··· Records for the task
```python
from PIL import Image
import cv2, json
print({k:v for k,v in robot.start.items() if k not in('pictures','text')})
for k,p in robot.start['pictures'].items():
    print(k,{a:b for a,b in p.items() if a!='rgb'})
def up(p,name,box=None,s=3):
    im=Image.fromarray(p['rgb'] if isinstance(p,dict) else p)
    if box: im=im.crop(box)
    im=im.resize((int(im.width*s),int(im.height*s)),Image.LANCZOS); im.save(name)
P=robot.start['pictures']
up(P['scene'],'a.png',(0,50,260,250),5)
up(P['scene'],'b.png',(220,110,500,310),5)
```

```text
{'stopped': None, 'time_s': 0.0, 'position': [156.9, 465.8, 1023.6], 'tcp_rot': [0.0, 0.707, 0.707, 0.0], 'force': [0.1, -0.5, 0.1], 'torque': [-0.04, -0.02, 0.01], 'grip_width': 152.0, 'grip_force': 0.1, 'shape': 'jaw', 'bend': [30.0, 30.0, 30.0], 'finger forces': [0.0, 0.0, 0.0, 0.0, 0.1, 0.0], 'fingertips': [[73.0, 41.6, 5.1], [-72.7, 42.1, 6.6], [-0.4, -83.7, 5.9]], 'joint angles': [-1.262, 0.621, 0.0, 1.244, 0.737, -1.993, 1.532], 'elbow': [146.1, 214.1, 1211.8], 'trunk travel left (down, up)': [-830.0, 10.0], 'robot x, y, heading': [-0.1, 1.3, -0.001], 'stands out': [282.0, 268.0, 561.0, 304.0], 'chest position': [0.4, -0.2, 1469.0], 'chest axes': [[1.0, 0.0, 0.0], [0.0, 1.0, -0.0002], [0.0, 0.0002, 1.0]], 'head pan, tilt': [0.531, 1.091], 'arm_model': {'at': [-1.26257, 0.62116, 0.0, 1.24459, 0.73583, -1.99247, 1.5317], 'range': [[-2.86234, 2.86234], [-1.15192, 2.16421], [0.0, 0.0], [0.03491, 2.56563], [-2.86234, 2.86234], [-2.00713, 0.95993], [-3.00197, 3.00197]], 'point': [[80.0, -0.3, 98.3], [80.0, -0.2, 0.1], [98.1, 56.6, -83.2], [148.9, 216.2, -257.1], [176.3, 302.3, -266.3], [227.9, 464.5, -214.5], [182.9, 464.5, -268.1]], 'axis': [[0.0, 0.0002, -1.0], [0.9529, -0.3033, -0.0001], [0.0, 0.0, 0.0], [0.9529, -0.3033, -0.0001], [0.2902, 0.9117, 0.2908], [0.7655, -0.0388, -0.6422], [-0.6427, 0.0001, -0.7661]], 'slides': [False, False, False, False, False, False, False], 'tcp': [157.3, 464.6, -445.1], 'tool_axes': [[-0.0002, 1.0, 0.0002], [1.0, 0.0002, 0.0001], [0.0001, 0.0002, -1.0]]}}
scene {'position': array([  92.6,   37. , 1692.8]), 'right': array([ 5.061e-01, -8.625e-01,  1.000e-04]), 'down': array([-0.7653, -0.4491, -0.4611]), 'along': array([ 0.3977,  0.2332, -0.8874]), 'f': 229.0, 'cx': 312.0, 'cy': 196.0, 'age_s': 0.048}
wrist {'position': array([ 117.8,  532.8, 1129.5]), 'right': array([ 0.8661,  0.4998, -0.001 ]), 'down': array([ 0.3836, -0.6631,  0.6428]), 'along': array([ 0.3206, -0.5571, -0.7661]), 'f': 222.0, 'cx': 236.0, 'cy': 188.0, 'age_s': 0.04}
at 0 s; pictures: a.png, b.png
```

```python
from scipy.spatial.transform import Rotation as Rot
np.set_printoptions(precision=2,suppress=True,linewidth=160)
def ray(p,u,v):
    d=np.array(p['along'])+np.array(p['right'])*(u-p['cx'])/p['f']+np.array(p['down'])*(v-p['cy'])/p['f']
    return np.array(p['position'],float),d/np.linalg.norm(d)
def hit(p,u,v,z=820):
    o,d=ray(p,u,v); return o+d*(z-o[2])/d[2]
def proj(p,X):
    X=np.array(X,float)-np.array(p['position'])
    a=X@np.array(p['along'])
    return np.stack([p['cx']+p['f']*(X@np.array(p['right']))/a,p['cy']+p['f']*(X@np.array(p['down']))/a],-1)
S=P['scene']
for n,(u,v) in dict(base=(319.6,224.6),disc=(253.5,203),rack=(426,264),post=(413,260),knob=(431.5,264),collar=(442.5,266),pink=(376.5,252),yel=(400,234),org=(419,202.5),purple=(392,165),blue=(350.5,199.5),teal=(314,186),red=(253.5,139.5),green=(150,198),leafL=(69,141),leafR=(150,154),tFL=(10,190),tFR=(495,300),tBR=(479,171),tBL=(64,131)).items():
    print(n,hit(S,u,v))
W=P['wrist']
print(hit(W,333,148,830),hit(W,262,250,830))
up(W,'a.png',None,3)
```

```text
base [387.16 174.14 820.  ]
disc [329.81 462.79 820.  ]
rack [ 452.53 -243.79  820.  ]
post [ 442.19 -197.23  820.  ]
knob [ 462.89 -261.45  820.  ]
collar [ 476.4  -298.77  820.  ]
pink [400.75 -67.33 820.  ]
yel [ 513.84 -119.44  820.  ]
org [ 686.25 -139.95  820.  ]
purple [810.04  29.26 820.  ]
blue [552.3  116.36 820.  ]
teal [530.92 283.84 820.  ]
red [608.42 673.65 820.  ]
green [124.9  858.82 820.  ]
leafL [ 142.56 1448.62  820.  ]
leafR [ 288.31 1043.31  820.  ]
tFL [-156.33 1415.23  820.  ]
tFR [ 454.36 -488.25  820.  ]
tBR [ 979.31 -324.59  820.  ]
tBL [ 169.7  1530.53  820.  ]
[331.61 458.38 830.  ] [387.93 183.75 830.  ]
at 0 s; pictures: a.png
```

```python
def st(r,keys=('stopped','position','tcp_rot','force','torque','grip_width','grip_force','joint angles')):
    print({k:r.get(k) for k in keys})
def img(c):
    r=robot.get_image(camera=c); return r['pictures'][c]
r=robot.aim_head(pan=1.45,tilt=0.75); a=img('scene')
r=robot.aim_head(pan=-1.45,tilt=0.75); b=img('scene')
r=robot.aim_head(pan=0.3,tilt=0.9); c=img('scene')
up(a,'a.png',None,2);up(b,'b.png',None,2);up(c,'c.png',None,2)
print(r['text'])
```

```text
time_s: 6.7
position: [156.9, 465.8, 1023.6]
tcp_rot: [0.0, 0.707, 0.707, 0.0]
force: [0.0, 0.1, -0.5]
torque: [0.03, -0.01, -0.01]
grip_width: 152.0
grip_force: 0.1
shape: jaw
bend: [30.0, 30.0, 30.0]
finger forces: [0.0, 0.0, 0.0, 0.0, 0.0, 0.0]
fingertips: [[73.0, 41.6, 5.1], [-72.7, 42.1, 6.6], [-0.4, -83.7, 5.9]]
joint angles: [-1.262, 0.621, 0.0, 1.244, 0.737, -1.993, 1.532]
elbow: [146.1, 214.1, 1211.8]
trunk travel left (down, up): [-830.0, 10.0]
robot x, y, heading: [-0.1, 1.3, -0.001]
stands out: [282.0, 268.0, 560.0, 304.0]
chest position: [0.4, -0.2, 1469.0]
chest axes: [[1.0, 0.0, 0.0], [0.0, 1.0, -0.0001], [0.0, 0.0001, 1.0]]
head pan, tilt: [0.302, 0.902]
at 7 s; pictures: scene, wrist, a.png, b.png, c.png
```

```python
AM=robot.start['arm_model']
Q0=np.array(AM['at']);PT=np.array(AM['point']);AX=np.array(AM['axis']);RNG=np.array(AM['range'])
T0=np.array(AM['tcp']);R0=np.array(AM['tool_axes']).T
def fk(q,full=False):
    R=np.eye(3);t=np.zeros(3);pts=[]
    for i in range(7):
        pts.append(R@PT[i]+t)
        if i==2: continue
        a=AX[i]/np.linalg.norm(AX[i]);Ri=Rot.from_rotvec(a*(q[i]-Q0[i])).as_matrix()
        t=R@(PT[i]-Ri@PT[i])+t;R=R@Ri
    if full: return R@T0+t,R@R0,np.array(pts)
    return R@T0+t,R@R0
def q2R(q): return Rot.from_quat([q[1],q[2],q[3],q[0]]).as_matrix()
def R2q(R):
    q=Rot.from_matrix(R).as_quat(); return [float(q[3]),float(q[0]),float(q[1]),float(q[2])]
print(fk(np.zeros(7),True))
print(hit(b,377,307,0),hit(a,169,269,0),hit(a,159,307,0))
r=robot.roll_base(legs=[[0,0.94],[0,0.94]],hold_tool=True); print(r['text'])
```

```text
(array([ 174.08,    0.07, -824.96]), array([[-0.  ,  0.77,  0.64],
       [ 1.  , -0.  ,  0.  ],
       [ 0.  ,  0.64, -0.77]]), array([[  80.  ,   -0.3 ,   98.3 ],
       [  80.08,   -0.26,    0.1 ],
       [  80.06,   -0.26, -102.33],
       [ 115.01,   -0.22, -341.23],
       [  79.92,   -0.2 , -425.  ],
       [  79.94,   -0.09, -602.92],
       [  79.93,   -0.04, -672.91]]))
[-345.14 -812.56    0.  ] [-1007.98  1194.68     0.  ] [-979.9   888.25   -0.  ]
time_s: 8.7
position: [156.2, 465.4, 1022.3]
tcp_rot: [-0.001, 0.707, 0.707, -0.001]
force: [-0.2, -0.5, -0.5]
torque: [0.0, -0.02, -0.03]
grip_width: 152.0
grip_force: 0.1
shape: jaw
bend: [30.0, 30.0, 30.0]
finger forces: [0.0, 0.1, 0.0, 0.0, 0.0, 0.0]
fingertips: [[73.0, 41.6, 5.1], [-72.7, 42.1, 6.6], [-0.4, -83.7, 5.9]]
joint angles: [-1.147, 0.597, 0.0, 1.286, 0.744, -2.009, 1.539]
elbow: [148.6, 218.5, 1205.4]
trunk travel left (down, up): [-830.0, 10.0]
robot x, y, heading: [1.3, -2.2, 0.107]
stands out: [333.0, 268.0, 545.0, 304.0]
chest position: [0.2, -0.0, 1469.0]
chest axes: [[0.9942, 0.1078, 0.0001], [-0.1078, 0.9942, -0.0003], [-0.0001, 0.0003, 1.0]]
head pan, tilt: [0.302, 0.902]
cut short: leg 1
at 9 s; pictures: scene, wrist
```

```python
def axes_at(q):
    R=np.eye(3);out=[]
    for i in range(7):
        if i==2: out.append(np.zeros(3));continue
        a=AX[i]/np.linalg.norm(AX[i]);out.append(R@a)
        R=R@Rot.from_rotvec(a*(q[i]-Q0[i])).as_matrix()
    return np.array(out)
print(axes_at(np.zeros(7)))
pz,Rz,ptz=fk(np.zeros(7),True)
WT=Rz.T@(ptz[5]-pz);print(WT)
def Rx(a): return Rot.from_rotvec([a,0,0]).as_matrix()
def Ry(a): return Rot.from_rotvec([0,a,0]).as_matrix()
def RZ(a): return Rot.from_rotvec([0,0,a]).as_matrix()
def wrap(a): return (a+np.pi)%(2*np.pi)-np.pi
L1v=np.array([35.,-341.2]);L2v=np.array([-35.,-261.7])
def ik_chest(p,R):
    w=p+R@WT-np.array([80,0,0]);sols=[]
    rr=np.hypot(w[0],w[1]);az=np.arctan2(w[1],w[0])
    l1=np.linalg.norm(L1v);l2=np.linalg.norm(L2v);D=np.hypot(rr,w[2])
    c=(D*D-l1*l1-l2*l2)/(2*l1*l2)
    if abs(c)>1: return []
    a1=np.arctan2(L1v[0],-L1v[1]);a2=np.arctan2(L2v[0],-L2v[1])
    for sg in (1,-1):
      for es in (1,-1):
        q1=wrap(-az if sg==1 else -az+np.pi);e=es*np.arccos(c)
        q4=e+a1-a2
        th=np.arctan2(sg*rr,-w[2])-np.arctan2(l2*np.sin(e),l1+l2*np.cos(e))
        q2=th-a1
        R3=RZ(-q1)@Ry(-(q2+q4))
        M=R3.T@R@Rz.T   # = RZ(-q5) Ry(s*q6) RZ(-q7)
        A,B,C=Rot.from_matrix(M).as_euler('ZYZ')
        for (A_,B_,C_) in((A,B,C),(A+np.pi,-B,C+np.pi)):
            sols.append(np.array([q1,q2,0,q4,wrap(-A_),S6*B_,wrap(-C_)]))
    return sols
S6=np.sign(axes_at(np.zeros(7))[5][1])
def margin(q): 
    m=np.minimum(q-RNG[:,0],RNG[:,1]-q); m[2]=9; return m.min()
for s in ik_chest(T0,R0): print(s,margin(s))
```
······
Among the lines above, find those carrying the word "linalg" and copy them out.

    return np.array(p['position'],float),d/np.linalg.norm(d)
        a=AX[i]/np.linalg.norm(AX[i]);Ri=Rot.from_rotvec(a*(q[i]-Q0[i])).as_matrix()
        a=AX[i]/np.linalg.norm(AX[i]);out.append(R@a)
    l1=np.linalg.norm(L1v);l2=np.linalg.norm(L2v);D=np.hypot(rr,w[2])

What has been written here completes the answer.